Noch am Tag des Putsches wurde Letelier verhaftet, in verschiedenen Militärkasernen gefoltert und acht Monate im Konzentrationslager auf der Insel Dawsen festgehalten. Nach seiner Freilassung aufgrund internationalen Drucks und vor seiner Ausreise ins Exil in die USA nahm er die Kassette mit den Einzelheiten der Beratung mit Allende einen Tag vor dem Putsch auf. Drei Jahre später wurde er in Washington zusammen mit seiner Sekretärin Ronni Moffitt vom chilenischen Geheimdienst mittels einer ferngesteuerten Autobombe ermordet.
Erst jetzt wurde der Inhalt der Kassette bekannt und öffentlich gemacht. Sie zeigt erneut auf, dass Allende zu jeder Zeit verfassungsmäßige Maßnahmen zur Beilegung der Krise ins Auge gefasst hatte und belegt einmal mehr die Lüge von einem "Plan Z".
In den Tagen des Putsches sprachen die gleichgeschalteten Medien vom angeblichen Plan Allendes, mittels treuer Agenten die militärischen Oberbefehlshaber und Politiker der Opposition zu ermorden, um seine Macht zu erhalten. Mit dieser Propagandalüge wurde ein interner Feind erfunden, der mit aller Macht zu bekämpfen war. Es folgten 17 Jahre Mord, Folterung, Zwangsexil von Allende-Anhängern und Gegnern der Militärdiktatur ‒ und die Einführung des Neoliberalismus in Chile.

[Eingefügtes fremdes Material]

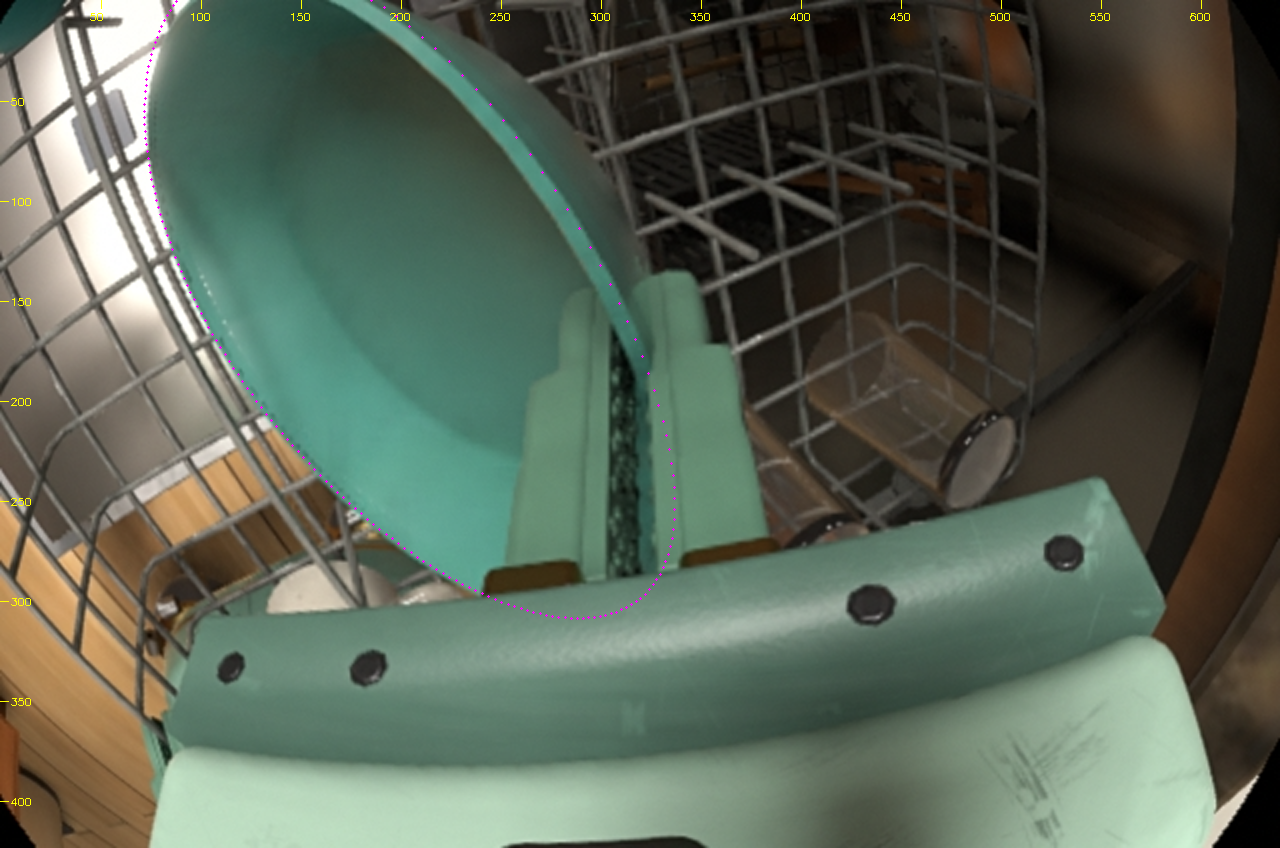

Obwohl dieses Audio hilft, die Geschichte des Putsches näher zu beleuchten, findet sein Inhalt kaum ein Echo im Land. Es wird zwar in Onlinemedien behandelt, von politischer Seite aber nicht kommentiert.
Präsident Gabriel Boric sagte dazu lediglich: "Bei der Ankündigung, die Präsident Allende vielleicht am 11. September machen wollte, denkt man unweigerlich: 'Nun, was war es denn, das gestoppt wurde?", als ob es die ersten 40 Maßnahmen des Regierungsprogramms von Allende und die zahlreichen Reformen der Unidad Popular-Regierung nie gegeben hätte.